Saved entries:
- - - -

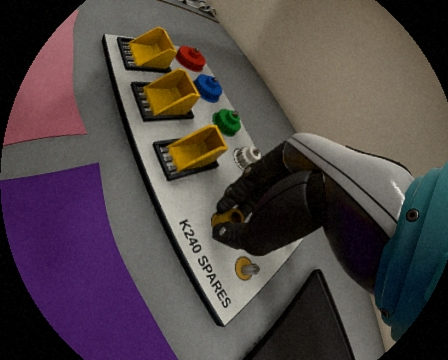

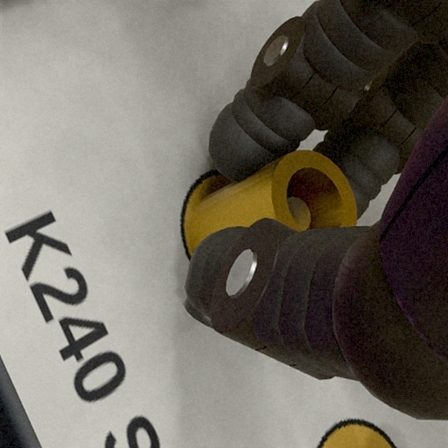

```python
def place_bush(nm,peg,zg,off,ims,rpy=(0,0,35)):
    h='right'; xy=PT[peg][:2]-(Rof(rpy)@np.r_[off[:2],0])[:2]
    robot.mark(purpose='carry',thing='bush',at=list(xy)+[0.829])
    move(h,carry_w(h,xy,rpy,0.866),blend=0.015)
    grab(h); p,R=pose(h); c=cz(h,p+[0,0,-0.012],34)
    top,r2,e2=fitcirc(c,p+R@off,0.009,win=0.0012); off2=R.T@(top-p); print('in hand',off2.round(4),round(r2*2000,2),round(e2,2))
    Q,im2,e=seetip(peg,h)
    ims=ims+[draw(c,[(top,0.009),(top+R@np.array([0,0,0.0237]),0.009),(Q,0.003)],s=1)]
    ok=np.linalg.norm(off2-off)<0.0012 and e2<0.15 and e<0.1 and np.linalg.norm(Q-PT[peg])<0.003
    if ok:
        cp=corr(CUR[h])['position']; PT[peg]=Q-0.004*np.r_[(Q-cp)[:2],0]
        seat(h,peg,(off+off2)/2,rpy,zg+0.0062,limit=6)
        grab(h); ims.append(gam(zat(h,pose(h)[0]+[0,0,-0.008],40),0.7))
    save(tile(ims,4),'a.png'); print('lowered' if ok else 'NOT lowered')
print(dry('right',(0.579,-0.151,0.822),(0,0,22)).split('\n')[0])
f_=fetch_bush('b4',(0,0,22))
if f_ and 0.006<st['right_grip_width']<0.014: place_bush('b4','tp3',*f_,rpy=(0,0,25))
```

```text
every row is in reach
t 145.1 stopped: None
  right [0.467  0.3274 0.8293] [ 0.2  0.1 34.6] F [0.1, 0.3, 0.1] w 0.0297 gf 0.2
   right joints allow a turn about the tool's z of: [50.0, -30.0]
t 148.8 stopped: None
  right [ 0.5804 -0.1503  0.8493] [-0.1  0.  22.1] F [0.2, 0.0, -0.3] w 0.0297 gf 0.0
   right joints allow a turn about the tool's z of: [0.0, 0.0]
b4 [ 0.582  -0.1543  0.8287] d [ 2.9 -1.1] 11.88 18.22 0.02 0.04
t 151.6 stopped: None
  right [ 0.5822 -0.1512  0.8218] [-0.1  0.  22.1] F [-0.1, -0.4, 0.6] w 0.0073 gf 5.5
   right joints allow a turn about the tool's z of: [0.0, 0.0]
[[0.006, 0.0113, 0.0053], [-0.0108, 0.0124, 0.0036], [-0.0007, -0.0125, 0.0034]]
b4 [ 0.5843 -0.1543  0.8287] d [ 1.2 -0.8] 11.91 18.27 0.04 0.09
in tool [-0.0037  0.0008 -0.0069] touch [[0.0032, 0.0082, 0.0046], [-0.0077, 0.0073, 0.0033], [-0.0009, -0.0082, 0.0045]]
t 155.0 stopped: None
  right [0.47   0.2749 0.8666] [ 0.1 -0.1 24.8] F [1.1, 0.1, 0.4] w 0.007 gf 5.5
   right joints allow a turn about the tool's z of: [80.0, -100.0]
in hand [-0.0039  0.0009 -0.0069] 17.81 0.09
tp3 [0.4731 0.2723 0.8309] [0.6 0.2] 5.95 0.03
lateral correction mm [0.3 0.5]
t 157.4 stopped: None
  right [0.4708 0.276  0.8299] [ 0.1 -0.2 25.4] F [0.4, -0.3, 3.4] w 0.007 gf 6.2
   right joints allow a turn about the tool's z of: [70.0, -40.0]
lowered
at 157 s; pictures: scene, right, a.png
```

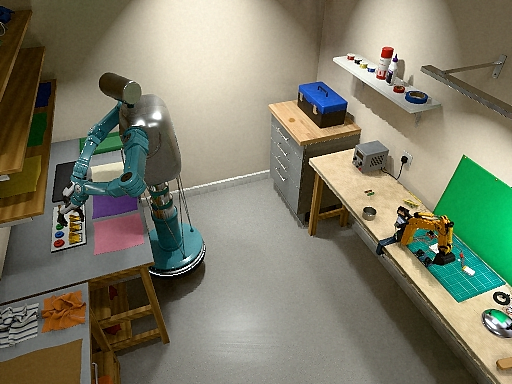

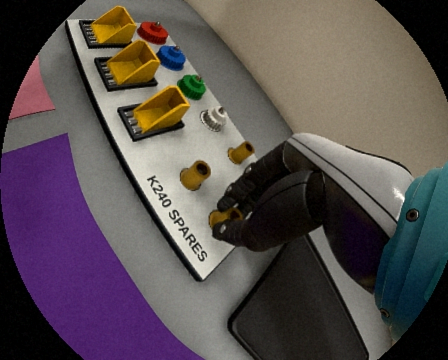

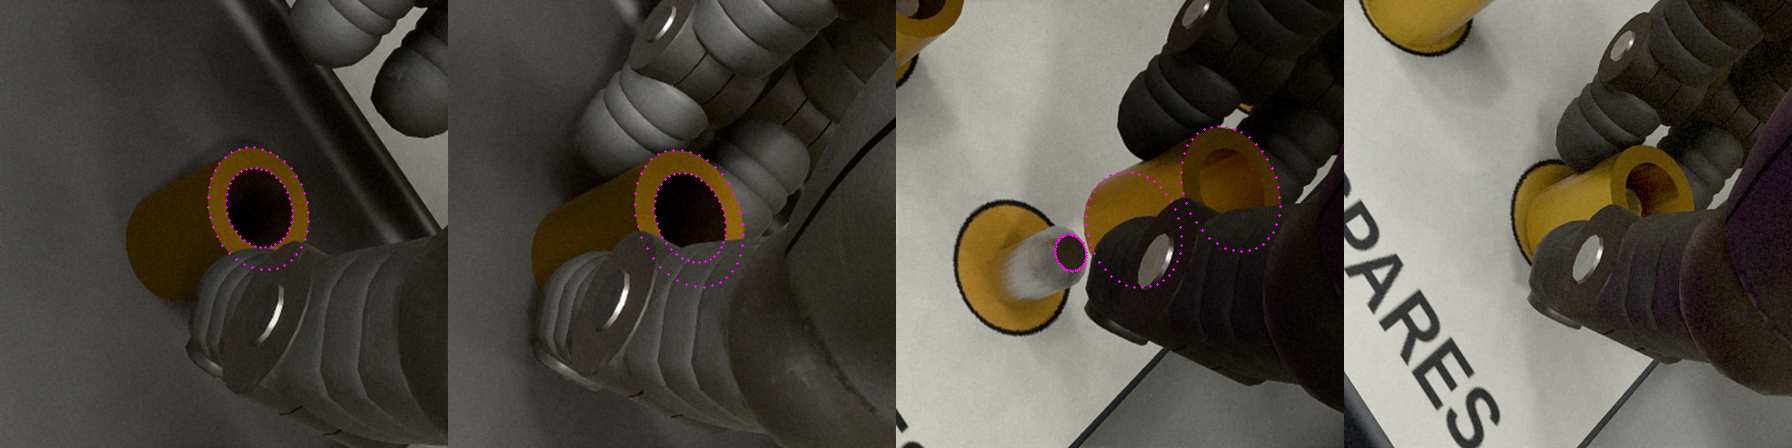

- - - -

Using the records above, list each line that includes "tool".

   right joints allow a turn about the tool's z of: [50.0, -30.0]
   right joints allow a turn about the tool's z of: [0.0, 0.0]
   right joints allow a turn about the tool's z of: [0.0, 0.0]
in tool [-0.0037  0.0008 -0.0069] touch [[0.0032, 0.0082, 0.0046], [-0.0077, 0.0073, 0.0033], [-0.0009, -0.0082, 0.0045]]
   right joints allow a turn about the tool's z of: [80.0, -100.0]
   right joints allow a turn about the tool's z of: [70.0, -40.0]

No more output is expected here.